Last night my local crew decided, on short notice, that we were going to play Moldvay D&D for a while. Tossing the idea around, we agreed we’d level up after every session and share GM duties (so I guess we aren’t exactly playing Moldvay D&D after all). I proposed a vague outline for the world and everybody signed onto the premise - it’s science fantasy, and everyone lives underground because there’s some sort of techno-magical terror that kills you if you are on the surface when the sun is out. We popcorned a bunch of ideas this suggested: Our communities are in caverns and caves and we eat mushrooms and use magical, portable suns to grow underground crops and stuff. Halflings are irradiated freaks. The purpose of dungeon crawling is, essentially, homesteading. Monsters are leftover killbots from the final war and mutated beasts. Lead takes the place of gold.

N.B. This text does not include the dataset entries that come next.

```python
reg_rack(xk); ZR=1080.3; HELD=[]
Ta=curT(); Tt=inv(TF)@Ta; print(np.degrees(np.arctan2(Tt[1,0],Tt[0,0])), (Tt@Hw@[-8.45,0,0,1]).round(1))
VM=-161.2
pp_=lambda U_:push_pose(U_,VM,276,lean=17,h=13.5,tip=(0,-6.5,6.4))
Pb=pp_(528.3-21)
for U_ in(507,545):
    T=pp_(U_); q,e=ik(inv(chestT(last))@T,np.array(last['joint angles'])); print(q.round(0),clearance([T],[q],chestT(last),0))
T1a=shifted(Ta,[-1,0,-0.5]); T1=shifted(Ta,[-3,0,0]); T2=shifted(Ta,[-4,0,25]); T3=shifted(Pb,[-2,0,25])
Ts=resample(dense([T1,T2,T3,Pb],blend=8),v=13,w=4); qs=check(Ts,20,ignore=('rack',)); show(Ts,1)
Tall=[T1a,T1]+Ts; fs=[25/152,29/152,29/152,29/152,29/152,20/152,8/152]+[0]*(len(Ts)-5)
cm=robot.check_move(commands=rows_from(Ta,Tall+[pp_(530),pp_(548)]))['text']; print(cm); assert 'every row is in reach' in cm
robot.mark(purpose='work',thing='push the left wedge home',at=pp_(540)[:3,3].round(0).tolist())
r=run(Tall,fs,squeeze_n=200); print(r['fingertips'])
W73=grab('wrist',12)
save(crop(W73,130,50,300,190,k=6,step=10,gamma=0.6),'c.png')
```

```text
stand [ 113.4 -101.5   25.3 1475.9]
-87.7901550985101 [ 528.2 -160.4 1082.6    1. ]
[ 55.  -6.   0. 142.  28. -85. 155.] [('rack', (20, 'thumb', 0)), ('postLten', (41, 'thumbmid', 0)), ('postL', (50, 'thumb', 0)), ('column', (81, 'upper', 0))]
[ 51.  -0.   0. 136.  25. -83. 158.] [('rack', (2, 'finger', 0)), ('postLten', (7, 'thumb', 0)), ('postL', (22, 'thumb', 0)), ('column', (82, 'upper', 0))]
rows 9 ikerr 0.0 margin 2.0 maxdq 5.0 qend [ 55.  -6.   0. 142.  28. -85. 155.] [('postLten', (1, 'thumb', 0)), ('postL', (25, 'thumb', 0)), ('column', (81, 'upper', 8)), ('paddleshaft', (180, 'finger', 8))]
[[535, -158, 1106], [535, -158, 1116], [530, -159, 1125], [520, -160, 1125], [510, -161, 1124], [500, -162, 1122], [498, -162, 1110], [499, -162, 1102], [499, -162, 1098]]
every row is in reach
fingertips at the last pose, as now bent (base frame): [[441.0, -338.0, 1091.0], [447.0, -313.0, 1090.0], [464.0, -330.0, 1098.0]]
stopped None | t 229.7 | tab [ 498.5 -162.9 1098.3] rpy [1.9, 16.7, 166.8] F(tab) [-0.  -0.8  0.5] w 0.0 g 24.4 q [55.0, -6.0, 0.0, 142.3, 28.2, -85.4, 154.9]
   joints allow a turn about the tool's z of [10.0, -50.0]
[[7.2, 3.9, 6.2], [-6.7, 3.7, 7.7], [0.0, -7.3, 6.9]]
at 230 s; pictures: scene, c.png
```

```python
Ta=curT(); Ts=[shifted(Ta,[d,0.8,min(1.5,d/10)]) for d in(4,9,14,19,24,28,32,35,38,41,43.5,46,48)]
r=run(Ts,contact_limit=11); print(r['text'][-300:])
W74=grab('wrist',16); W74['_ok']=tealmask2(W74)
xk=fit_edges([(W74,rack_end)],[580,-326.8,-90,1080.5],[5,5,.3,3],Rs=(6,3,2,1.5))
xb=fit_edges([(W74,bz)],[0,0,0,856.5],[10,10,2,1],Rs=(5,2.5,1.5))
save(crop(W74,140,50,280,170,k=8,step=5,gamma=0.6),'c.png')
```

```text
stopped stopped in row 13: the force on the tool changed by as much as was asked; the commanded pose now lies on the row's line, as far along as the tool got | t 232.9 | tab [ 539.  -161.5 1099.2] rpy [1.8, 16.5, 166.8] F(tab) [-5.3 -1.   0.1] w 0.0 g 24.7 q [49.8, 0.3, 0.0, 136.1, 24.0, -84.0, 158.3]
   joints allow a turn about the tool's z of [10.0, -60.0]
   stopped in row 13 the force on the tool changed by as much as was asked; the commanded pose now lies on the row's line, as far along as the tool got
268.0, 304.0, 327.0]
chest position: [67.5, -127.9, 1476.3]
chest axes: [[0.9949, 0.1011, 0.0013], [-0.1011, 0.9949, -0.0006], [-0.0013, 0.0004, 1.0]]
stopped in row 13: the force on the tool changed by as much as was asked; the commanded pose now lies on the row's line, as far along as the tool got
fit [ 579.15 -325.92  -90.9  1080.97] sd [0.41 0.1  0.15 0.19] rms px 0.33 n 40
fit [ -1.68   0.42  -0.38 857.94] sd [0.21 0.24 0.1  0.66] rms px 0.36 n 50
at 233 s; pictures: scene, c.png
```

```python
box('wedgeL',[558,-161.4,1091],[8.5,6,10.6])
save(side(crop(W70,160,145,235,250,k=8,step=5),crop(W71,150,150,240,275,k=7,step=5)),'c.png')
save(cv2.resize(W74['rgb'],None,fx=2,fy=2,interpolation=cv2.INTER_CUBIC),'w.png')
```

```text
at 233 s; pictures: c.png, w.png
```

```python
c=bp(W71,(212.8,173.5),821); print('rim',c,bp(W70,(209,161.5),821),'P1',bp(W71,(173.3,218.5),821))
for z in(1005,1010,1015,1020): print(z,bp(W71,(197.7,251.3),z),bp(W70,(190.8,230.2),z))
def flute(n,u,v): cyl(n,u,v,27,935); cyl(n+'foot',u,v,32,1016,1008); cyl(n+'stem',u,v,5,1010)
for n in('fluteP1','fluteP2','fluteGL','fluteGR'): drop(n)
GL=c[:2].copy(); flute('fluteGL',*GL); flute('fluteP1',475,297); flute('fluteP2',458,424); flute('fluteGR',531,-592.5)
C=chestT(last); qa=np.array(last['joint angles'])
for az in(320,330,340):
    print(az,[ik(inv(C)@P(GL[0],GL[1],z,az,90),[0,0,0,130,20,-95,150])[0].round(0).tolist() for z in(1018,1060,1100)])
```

To solidify the setting we did something I hadn’t tried before and it worked well. Everyone got four index cards, and we chose an inspirational language for consistency, and wrote down a word, name or phrase on each card. Then we shuffled them up and passed them back out and made a map. They had stuff like MANGU and THE CRUSH and GURLEAN and KHAIDU OLZVOI and THE SILVERED CHAMBERS and RIVER OF ROCK. We took turns filling in details of places and people. Sixteen elements were enough to really breathe life into the world - we have three communities, tenuously connected, all with colorful leaders, and a bandit king who apparently has found a way to survive on the surface. It feels a little lived-in and is just the right amount of detail to start exploring.
It was dirt simple, fast, and really fun.